• Abby Stoddard, PharmD,MBA

More Voices for Lupus Awareness Month

Updated: May 26, 2020

Interviews with the authors of Despite Lupus and Getting Closer to Myself

As we continue in our series for National Lupus Awareness month, we had the privilege of interviewing two more Lupus Blogger - author Sara Gorman and Leslie Rott, PhD. We hope these conversations connect our readers to a deeper understanding of living with chronic illness, and we hope visiting Sara and Leslie's blogs help ease feelings of isolation during these times. I am hugely thankful to both Sara and Leslie for sharing their stories and their time with The Client Corner, and wish them and all our readers comfort and health this spring.
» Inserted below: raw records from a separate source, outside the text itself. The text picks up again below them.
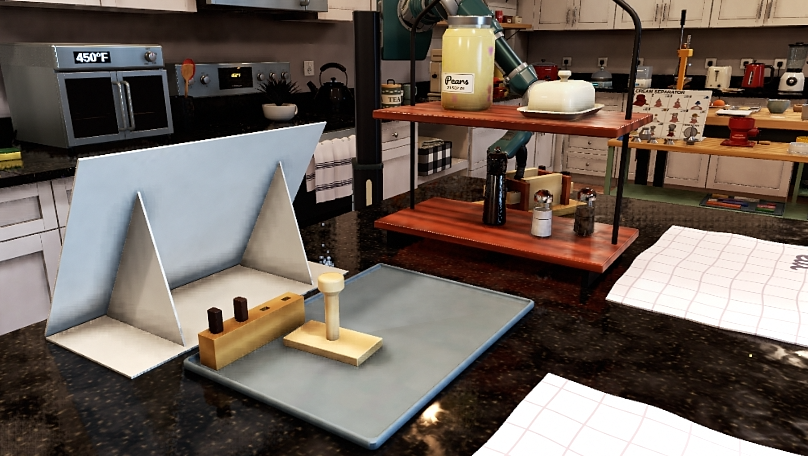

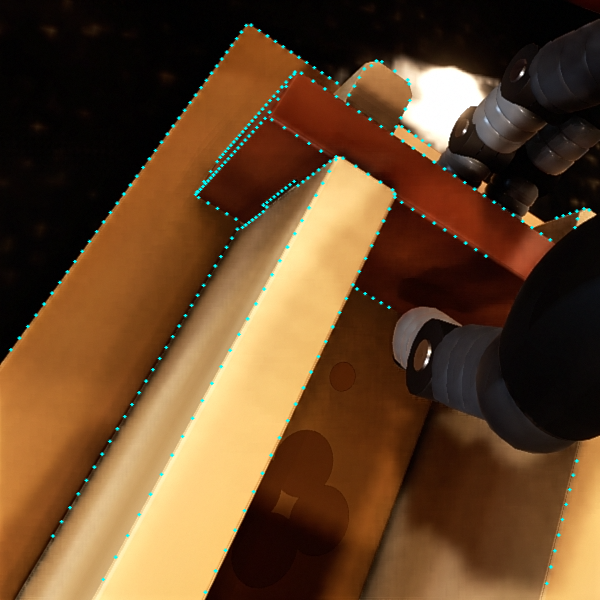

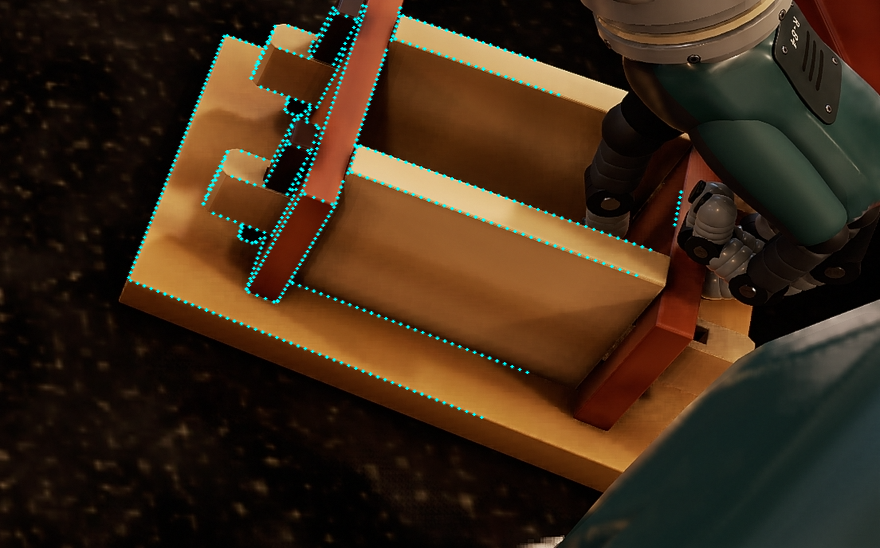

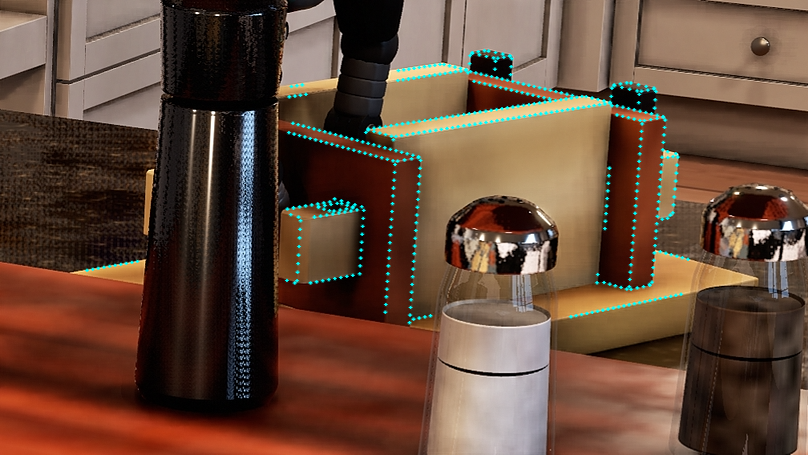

The interviews below represents the one individual's unique experience and is not a recommendation or endorsement of any particular therapy, course of treatment, or medical advice.

Leslie Rott

Ph.D. Sociology, M.A. Health Advocacy

Author of blog Getting Closer to Myself

CCN: Thank you for spending time with The Client Centered Network and The Client Corner readers. We found you when we were looking for Lupus bloggers, but that of course doesn't define you. Tell us more about yourself - you have a PhD in Sociology and a Master's in Health Advocacy, what led you to pursue those?

cannabis and lupus

LR: I do. I actually completed the PhD first. I got sick during my first year of graduate school, and while I ultimately decided that going the purely academic route is not what I wanted, I was determined to see the PhD through until the end. Based on my experiences as a person with a chronic illness, I decided to pursue that passion in health advocacy.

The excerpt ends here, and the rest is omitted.